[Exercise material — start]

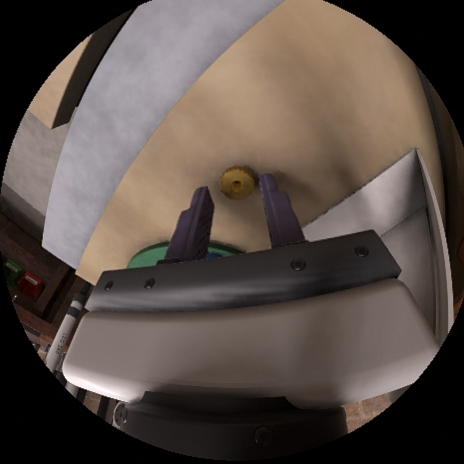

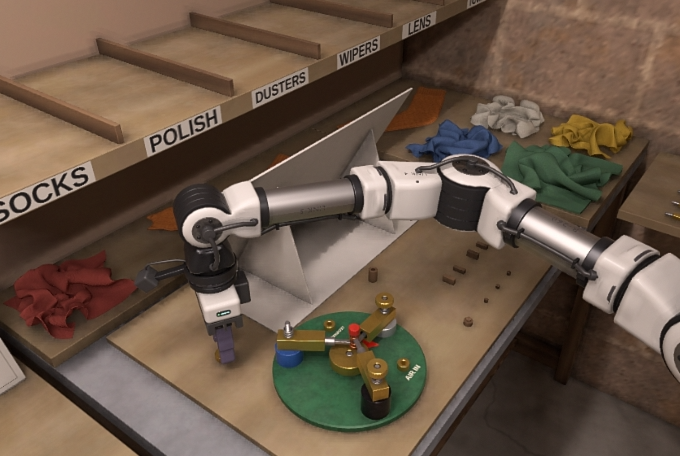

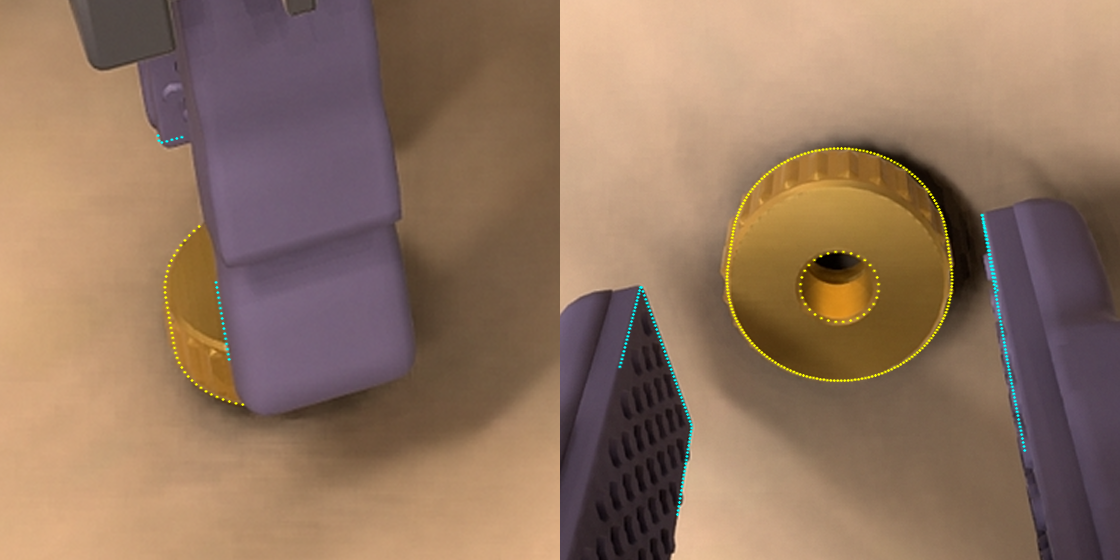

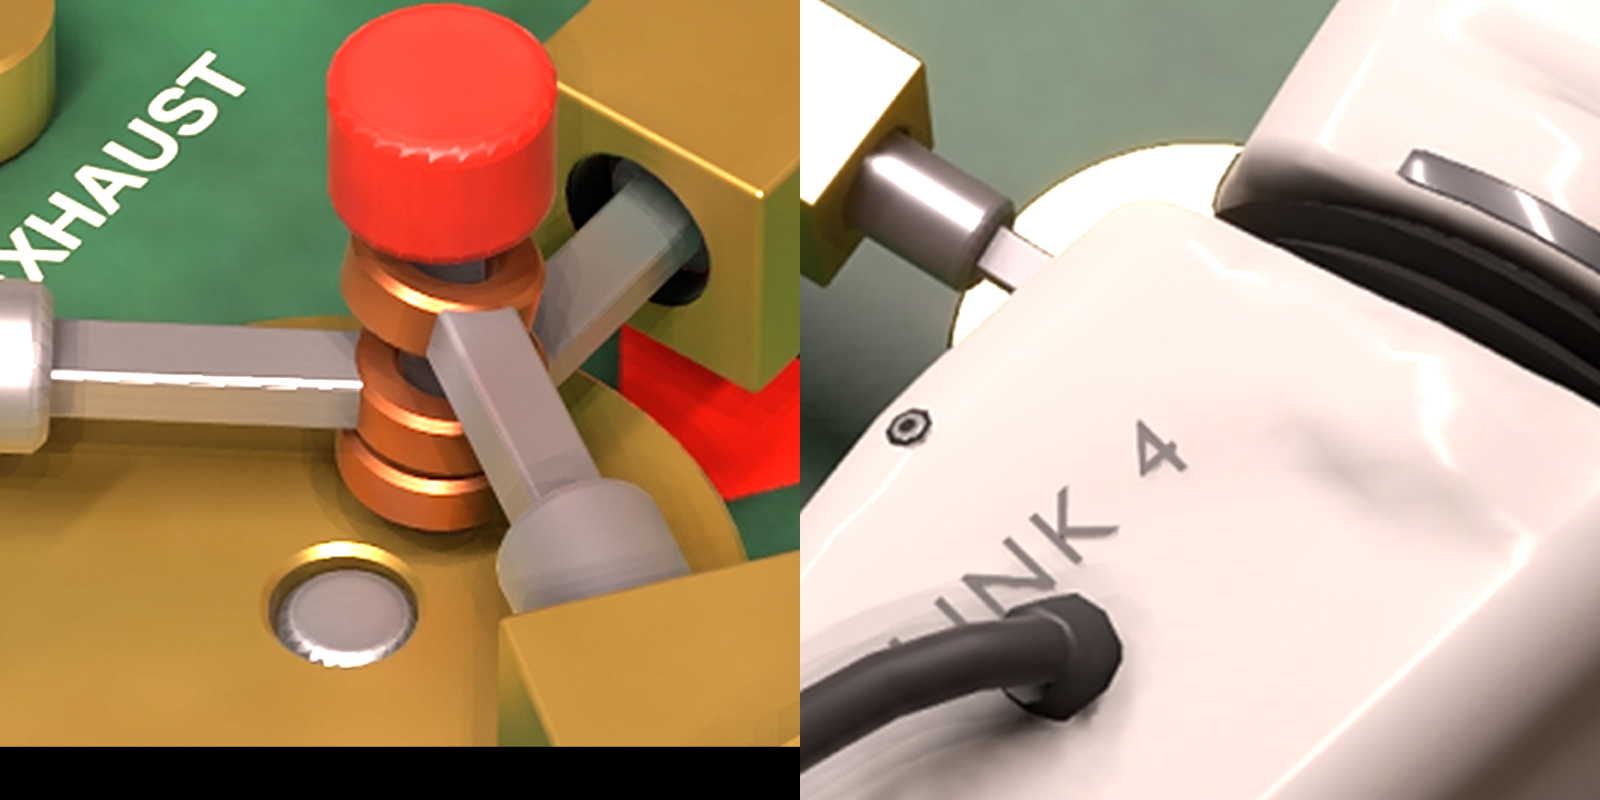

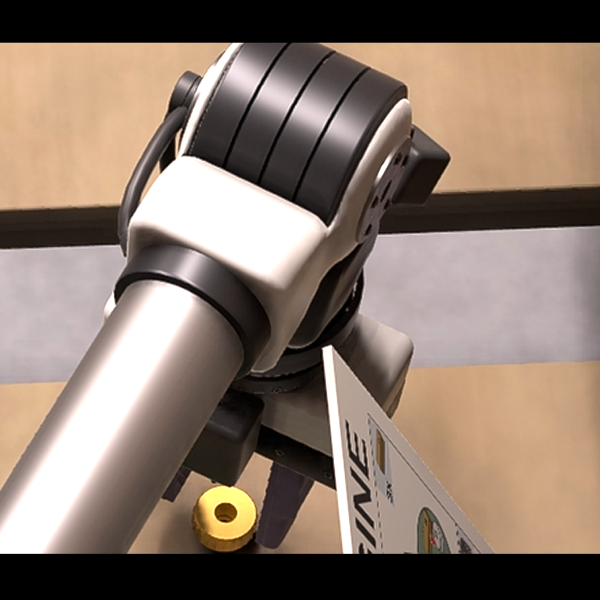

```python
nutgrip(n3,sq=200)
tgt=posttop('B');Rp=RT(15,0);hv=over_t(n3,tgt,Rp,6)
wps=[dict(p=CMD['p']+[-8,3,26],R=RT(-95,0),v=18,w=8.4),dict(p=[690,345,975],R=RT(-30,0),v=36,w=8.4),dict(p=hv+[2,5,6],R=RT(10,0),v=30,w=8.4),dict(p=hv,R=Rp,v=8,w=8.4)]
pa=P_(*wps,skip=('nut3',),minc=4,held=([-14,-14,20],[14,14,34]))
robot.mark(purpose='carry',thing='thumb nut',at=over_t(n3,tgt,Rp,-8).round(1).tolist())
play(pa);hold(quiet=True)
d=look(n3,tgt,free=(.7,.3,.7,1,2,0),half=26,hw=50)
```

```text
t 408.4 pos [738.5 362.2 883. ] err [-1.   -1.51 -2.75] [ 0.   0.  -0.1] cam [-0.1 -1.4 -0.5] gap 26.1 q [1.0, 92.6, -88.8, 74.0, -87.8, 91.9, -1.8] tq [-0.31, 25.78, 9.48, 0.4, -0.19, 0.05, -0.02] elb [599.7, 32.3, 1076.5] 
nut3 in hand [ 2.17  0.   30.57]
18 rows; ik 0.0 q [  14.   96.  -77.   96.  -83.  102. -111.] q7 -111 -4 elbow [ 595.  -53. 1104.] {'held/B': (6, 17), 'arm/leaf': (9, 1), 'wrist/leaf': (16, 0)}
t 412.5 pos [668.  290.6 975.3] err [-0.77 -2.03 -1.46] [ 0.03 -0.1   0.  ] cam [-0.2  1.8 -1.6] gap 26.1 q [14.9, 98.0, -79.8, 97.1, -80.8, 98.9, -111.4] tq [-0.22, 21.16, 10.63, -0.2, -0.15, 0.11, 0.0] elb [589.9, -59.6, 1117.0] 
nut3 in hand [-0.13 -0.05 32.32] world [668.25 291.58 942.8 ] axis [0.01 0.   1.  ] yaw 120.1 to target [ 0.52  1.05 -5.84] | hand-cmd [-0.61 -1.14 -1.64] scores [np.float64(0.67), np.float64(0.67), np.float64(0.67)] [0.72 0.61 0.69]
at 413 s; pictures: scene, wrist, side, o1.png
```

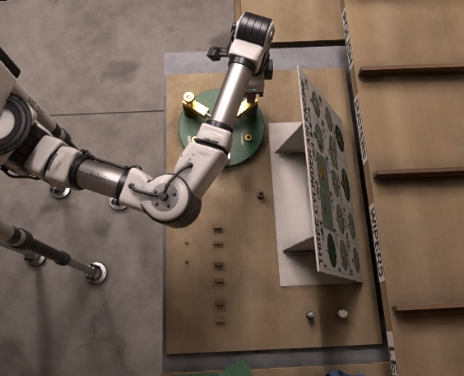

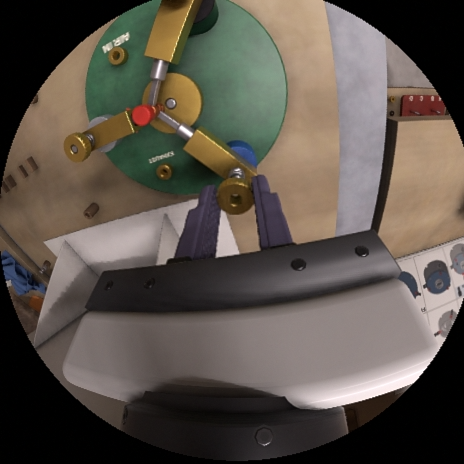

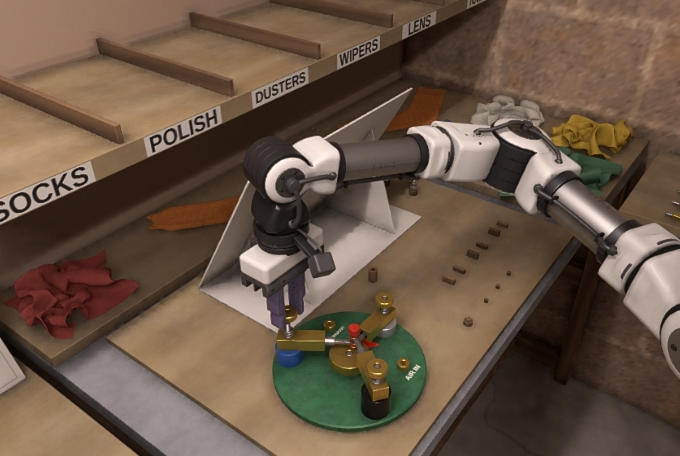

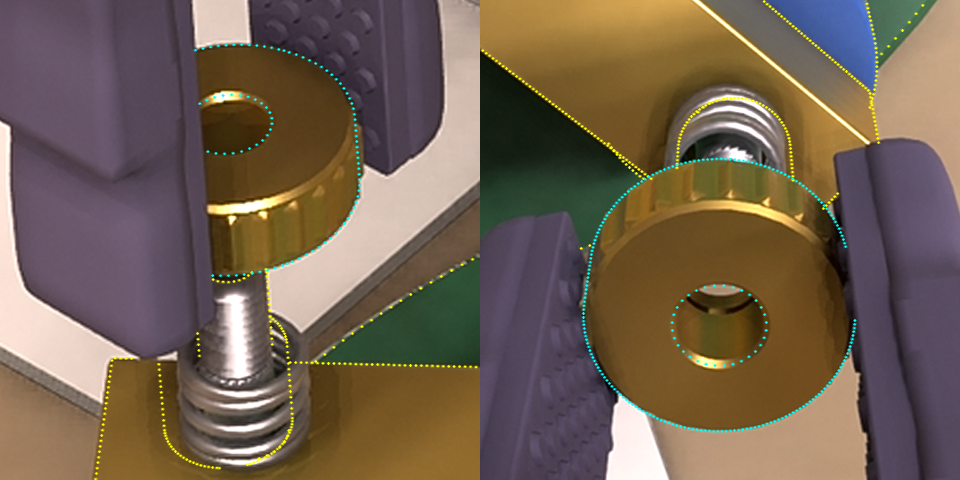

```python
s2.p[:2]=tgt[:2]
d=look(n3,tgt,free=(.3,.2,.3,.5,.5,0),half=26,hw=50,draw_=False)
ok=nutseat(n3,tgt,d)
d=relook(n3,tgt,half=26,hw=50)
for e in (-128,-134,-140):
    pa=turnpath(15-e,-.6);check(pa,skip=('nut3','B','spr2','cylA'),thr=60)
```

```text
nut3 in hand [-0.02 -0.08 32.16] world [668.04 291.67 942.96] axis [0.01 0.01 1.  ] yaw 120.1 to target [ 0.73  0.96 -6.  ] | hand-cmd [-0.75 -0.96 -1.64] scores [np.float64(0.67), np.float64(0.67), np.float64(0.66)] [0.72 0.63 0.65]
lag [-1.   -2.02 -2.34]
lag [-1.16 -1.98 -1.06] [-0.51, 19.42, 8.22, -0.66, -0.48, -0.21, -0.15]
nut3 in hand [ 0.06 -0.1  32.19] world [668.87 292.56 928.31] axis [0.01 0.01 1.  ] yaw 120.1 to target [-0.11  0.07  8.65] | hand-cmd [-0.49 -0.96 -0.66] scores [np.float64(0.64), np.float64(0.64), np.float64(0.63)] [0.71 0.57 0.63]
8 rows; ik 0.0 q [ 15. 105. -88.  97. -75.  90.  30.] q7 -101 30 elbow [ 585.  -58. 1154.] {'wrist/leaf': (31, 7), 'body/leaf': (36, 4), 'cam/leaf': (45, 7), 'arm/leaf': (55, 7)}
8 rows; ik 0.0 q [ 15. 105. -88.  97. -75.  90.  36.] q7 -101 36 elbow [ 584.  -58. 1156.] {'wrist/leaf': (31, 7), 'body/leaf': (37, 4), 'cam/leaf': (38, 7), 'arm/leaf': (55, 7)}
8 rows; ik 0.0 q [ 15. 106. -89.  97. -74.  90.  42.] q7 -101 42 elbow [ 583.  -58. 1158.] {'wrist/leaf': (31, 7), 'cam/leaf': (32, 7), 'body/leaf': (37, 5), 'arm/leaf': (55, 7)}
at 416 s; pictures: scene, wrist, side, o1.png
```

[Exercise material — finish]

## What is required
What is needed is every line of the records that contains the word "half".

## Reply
d=look(n3,tgt,free=(.7,.3,.7,1,2,0),half=26,hw=50)
d=look(n3,tgt,free=(.3,.2,.3,.5,.5,0),half=26,hw=50,draw_=False)
d=relook(n3,tgt,half=26,hw=50)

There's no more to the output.